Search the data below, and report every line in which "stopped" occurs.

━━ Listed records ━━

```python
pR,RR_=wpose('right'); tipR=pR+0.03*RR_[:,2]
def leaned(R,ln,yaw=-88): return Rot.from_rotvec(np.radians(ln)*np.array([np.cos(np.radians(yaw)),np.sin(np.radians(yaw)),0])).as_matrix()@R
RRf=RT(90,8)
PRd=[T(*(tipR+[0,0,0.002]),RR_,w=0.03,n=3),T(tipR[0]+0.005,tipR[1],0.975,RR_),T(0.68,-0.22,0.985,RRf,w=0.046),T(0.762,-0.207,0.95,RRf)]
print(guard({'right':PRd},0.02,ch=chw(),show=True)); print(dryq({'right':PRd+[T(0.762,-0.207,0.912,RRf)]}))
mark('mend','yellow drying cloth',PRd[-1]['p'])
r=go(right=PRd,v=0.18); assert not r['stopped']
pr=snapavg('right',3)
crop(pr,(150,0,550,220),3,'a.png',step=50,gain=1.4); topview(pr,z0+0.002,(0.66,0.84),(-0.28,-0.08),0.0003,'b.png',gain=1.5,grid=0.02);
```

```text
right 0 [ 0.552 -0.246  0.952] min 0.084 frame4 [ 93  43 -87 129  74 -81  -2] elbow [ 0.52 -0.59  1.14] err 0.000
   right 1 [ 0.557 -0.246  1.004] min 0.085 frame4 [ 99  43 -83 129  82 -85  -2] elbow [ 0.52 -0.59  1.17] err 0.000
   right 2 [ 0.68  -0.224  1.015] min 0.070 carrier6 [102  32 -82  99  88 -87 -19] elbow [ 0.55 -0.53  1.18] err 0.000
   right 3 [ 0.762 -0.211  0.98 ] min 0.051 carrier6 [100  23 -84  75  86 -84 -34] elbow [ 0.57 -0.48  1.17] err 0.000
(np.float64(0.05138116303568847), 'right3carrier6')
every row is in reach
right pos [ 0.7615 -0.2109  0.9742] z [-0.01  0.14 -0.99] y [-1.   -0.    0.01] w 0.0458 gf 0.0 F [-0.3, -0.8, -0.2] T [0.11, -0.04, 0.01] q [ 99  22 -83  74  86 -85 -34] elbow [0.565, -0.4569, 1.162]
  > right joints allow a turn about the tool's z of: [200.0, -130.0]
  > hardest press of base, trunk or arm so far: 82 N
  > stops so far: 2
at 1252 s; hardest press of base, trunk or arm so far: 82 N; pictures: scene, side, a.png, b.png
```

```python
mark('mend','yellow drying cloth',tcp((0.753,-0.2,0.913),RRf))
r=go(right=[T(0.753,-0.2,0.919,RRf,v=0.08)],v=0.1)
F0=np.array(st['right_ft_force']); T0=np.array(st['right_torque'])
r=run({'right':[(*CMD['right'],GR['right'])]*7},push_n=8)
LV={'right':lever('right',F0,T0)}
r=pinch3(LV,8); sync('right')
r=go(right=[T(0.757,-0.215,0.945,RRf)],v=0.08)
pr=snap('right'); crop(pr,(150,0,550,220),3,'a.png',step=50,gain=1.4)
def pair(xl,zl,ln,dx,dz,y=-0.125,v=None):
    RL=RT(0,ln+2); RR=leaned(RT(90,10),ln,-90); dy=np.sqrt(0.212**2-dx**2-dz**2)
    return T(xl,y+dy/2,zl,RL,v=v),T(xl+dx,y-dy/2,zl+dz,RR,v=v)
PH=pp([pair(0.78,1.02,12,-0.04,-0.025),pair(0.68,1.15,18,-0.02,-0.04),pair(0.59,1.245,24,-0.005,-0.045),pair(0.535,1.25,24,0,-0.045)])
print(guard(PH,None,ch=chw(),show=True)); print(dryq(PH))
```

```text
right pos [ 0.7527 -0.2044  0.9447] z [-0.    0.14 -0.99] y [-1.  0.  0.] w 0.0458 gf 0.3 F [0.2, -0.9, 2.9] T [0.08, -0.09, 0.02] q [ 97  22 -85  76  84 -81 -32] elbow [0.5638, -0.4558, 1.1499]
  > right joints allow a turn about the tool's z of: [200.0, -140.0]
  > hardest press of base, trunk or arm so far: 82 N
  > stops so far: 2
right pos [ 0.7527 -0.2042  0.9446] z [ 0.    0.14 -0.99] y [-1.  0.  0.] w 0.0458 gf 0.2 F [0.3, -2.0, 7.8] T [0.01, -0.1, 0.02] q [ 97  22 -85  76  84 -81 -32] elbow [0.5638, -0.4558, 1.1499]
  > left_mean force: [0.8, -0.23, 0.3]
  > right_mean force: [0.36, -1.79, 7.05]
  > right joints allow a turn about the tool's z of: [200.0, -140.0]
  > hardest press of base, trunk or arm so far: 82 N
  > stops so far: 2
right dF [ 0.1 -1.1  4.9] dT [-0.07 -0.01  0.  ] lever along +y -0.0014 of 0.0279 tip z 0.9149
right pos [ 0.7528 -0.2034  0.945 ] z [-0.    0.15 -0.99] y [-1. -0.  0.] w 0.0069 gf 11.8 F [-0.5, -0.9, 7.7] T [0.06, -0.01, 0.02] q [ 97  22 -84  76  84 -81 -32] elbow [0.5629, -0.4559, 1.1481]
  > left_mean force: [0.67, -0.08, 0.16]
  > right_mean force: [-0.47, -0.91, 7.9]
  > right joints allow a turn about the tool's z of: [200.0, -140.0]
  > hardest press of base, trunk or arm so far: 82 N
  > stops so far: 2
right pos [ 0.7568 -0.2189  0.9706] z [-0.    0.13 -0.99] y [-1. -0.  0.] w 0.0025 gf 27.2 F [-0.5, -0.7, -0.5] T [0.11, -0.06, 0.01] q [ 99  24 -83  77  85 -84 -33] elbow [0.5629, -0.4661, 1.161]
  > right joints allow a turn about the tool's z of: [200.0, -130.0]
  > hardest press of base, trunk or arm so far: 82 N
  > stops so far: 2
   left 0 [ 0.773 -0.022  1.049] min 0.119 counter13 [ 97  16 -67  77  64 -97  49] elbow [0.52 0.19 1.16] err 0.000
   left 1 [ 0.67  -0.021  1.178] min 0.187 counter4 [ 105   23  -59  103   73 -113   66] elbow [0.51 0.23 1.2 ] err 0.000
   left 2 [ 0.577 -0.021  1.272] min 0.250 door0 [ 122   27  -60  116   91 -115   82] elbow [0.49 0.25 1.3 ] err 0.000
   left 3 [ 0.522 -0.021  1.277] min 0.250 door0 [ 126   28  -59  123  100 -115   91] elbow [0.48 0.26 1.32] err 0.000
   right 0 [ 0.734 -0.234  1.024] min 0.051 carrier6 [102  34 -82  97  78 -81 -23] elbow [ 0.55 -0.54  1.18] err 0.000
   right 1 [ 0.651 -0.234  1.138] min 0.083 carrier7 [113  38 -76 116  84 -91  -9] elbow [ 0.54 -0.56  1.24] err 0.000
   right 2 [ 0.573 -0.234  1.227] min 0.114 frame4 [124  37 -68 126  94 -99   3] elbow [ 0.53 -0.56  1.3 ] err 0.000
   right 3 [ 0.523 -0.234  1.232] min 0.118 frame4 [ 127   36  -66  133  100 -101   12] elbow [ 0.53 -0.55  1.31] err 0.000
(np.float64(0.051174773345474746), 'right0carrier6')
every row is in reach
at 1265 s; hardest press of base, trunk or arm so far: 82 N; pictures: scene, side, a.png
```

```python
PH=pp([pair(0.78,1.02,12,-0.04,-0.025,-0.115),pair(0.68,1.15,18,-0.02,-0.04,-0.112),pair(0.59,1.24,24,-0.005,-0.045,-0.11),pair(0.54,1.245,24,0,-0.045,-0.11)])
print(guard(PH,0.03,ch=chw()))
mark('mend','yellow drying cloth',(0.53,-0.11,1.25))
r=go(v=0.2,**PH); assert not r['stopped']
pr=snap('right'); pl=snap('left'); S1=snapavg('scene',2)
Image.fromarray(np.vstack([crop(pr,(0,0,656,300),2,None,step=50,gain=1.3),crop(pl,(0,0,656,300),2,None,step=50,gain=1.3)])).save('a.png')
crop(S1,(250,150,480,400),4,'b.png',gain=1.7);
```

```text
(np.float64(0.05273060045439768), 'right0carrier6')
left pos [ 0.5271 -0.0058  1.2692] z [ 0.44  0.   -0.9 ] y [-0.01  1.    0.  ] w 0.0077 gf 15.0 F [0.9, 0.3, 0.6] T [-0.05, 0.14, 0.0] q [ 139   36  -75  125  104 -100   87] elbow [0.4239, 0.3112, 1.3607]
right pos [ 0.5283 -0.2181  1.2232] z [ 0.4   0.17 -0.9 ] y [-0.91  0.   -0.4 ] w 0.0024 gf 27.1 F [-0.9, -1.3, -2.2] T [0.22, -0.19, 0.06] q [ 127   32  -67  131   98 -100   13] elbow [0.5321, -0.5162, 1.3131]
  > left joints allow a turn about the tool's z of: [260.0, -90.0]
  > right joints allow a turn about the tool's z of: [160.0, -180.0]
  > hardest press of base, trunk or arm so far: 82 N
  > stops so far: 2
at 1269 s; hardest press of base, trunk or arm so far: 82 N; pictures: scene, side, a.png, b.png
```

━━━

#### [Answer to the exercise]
r=go(right=PRd,v=0.18); assert not r['stopped']
r=go(v=0.2,**PH); assert not r['stopped']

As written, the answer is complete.